Just the way I’d combed my hair, at sixteen, the day I’d gone out with a much-older man, feeling cool and empowered behind my own thin mask. How he didn’t take me to a restaurant, as promised, but instead took me to his home. How I didn’t fight him, and how I’d never forgiven myself for my submission, even though his icy eyes had promised worse things if I didn’t pretend to want what he was going to take from me, one way or another.

“There’s nobody home next door,” he’d said with a dead-eyed smile.

The girl slammed her locker shut, bringing me back to the present.

“Goodbye,” she said, picking up her backpack.

“See you.”

I wanted suddenly to run after her, to tell her everything she needed to know about the coming years, how there would be so much joy and so much pain and how nothing, absolutely nothing, would really quite work inside her soul until she could look back and see just how young she was in this moment, and how whatever she would mess up—or think she messed up—she was doing a good job, considering.
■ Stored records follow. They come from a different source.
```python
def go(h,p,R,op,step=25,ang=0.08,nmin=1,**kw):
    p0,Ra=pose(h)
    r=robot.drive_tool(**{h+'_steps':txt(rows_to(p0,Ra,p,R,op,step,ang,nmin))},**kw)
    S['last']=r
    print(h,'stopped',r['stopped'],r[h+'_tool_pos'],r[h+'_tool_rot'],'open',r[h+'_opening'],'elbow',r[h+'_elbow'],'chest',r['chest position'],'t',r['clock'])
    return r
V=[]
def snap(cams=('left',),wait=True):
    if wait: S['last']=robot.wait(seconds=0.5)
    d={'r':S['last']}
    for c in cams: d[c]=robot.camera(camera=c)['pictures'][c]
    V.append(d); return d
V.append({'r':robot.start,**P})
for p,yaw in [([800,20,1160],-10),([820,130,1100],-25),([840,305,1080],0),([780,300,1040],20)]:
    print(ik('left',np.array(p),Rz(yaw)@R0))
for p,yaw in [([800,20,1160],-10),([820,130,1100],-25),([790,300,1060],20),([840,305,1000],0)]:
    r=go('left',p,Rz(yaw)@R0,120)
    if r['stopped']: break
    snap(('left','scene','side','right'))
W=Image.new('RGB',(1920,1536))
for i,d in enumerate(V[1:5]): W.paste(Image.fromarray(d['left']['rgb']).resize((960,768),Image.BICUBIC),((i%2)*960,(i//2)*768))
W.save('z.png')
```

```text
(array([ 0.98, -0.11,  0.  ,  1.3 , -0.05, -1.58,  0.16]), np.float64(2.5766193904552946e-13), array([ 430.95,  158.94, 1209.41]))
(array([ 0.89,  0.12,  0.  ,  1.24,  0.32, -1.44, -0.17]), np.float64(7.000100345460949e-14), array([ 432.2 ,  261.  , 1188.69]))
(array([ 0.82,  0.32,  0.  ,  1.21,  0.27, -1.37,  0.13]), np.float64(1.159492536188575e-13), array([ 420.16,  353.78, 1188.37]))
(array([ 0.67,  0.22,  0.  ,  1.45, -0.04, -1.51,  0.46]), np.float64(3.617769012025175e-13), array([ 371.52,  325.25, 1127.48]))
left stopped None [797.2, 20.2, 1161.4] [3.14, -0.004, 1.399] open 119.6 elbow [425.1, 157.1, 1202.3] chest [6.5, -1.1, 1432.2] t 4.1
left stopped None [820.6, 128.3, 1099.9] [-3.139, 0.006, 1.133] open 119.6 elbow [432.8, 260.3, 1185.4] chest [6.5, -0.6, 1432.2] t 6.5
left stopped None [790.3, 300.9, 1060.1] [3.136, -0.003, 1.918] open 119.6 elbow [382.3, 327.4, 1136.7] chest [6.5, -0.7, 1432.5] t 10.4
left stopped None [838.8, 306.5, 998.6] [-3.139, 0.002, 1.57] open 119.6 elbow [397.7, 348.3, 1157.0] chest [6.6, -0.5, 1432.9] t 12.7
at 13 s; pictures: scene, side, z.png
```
She needed to know that.

But I didn’t run after her. That would be crazy. Some things you have to figure out for yourself, even if it takes thirty-odd years to do it.

Published by

Elaine Olund

I'm a writer, artist and designer who thinks way too much, and tries to see the beauty in the world.

8 thoughts on “Reflections”

  1. ❤️❤️❤️This is profound. I remember the bones of this piece from WMIY. What you added, of course, brings it to a much deeper level. My heart cries for our youth and the accompanying self-doubt when I read this. Oh, yeah, and I want to do bad things to that creep you wrote about. How terrifying and demoralizing. It must have been a crushing experience for a sensitive young soul.

    1. Thanks for reading, cheering me on, and commenting, Ellen.
      Writing with you and the others at Rohs really does open things up for me!

      Funny–I wasn’t exactly crushed at the time. I was really good at vaulting things like that away. I did not forget, exactly, but I discounted it as “no big deal” for years. I was emotionally numb about it, as I think I really believed I’d gotten what I deserved, and had no room to complain. I think I went through a lot of years with a frozen scream stuck in my throat. I imagine so many who can’t find their voice feel that way? Oh, youth. No, I would not go back, except to give my young self a hug and to tell her to report that creepy predator.

  2. Powerful writing Elaine. We are so hard on ourselves, especially in our youth. We have to remember ‘she was doing a good job’ even now. We are our own worst enemies when we need to be our best cheerleaders. Your story brought a lump to my throat as well as a surge of anger and a need to save you from those steely eyes. Let’s not be the one’s in 30 years to forgive ourselves for events that are occurring in our lives today. We are doing a good job. Considering….. or not. Love and Hugs to you my friend.